It’s Complicated

Date: 9/23/2018

By gabriel4031

HL is in love with me. I don’t actually believe it though. I like him too. I call him “honey” sort of accidentally but sort of not. It’s a little of both. I had been wondering what it would be like. I had forgotten that others were there, I hadn’t thought they would be paying so much attention to us. Apparently it was obvious to all how we felt for each other. It wasn’t exactly obvious to me how he felt for me. It was to everyone else. So, when I say that, I see a girl smile. I was surprised because I thought she was in love with him. I thought she at least had feelings for him. But instead she’s apparently happy for him. He leaves her side immediately and lays down next to me (everyone is here for a wedding and is sleeping on the floor in a giant room watching movies until they fall asleep. Only three of us appear to be awake. He starts kissing me passionately. I’m startled by it but kiss him back some too, though I also worry that others will see. It feels good. He is on top of me, kissing me. I don’t want him to stop, but I have to make him stop.

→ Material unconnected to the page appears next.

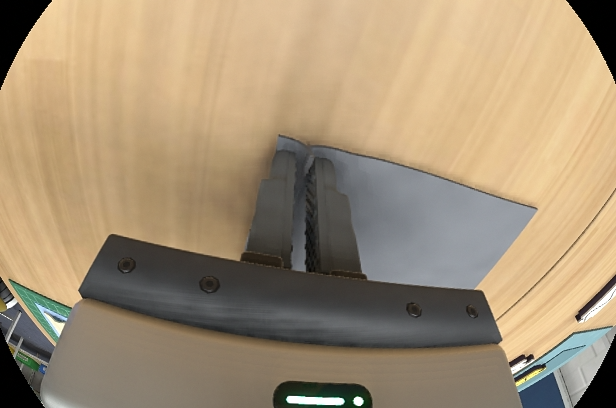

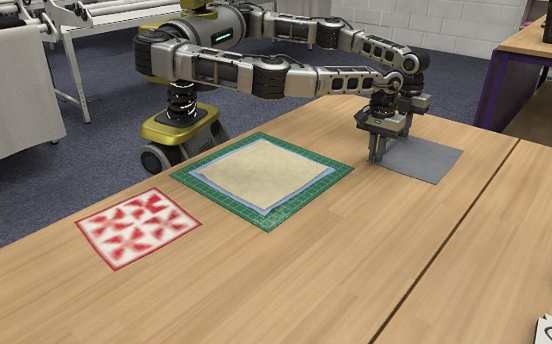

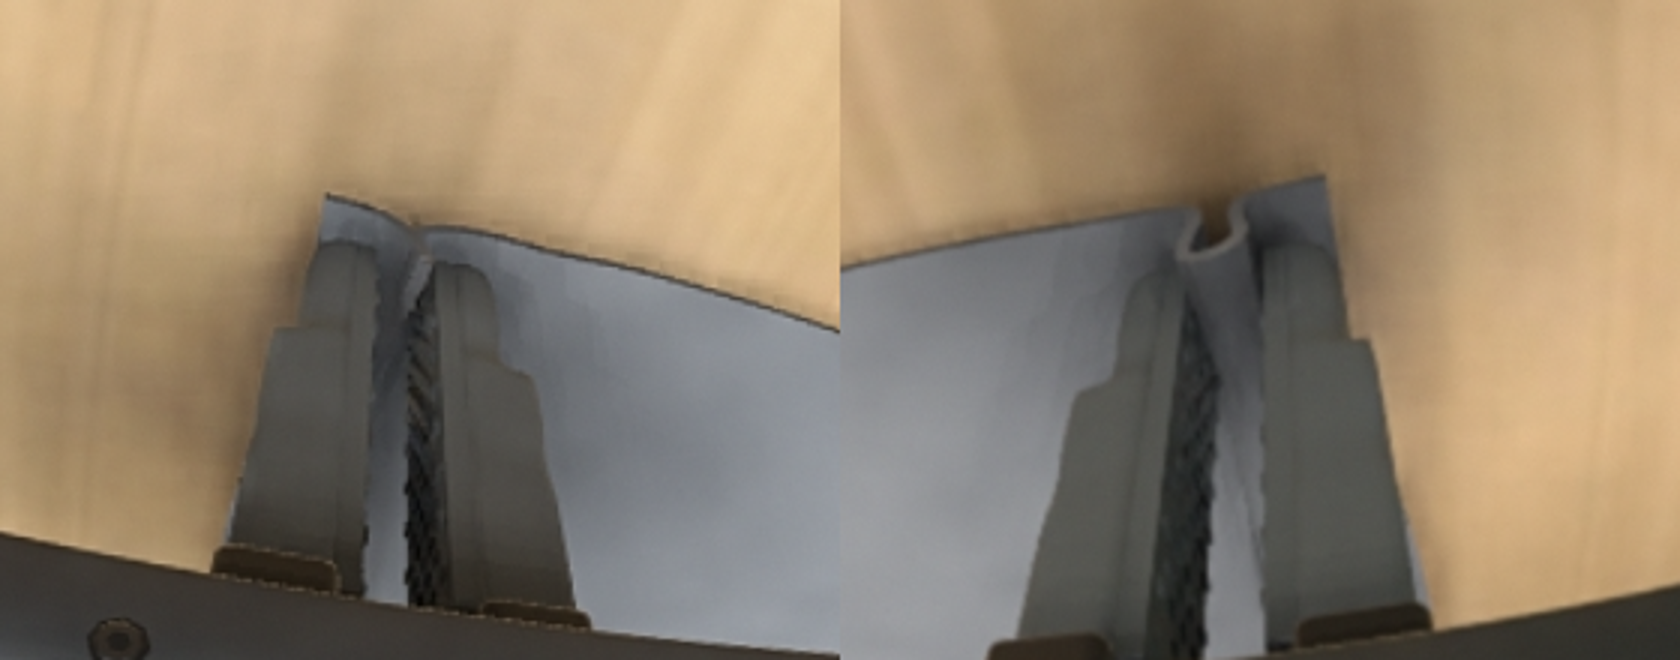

He is understandably confused. I tell him we can talk about it later. I cuddle up into him and sleep. He wraps his arms around me. It’s such a nice feeling. We try to find a place alone to talk about it, but no matter where we go, someone is there. He wants to know why I called him honey, and now seem to not want his affections. I tell him it’s complicated but it can’t be an open thing for all to see, but I do like his affection, his kisses, and having him around me. I apologize that I confused him. We kiss again before deciding to keep it private. Someone has seen us.